Roughly how much NIH funding does his hospital get? Because while I'm not saying that there aren't programs out there who have no use for research, most people training in a tiny field like Neurosurg are doing so at the ~100 biggest university hospitals where research really is valued. I think most people taking research years and then going into the field are getting a lot of valuable experience that they really will go on to use, rather than just checking a box.
 
I won't talk about neurosurgery because they have a 1 yr research requirement during residency, so sure they expect med students to have research.

For other competitive small specialities, the heavy emphasis on research seems comical. Most of these fields are small fields where either lot of the workforce is going to private practice or the ones that do stay in academics don't really get that much money to do big meaningful trials.

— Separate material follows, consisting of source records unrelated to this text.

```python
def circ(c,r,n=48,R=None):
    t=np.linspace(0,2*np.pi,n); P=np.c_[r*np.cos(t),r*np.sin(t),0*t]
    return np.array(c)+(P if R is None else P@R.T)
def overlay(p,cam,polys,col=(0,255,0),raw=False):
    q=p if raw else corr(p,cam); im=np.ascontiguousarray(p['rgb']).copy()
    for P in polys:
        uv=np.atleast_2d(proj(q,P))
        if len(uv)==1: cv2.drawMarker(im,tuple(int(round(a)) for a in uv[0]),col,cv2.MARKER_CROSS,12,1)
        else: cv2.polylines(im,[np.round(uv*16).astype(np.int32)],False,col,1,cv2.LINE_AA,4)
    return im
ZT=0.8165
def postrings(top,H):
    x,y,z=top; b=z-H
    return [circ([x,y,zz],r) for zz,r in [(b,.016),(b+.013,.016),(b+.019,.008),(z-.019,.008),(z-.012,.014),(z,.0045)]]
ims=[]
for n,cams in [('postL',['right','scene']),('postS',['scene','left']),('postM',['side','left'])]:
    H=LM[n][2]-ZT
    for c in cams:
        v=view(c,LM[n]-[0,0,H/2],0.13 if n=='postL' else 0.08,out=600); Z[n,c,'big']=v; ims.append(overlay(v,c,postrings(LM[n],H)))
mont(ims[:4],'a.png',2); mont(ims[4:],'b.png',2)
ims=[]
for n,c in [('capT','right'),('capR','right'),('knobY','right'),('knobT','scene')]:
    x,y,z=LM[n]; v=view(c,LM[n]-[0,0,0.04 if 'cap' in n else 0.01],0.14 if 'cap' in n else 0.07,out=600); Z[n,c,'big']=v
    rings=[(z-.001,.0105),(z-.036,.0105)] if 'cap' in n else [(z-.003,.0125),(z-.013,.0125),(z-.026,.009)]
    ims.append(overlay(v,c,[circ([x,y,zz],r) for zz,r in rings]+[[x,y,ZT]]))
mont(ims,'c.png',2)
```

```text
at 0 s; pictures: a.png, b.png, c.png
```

If we are talking about fields like cardiology or oncology the emphasis on research can make sense because they receive millions of dollars to put out big trials. But even then most cardiology or oncology programs are not that crazy about research that they expect residents to do an extra year of research to match into the fields.

The fact that small fields like ophthalmology, urology, plastics, ENT are expecting their students to do an extra research year is comical. Really the research year seems to be more of a way to build connections and improve your CV.

Also, a neurosurgery PD when I used to be interested in it, told me it's the number of research pubs that matter than what you learned from it. Which is even funnier. I mean doing a bunch of chart reviews or other mindless work and buffing up your CV is more helpful than actually working on a project from writing the IRB protocol to writing a manuscript. A full project takes anywhere from 6-8 months and the fact that the average pubs are like 15 in these fields means most people are not really working on a complete project from start to finish. But are rather tagging along with their PDs doing BS case reports, helping out with chart reviewing or even simply getting their names on the papers because their home programs want to match students to good places.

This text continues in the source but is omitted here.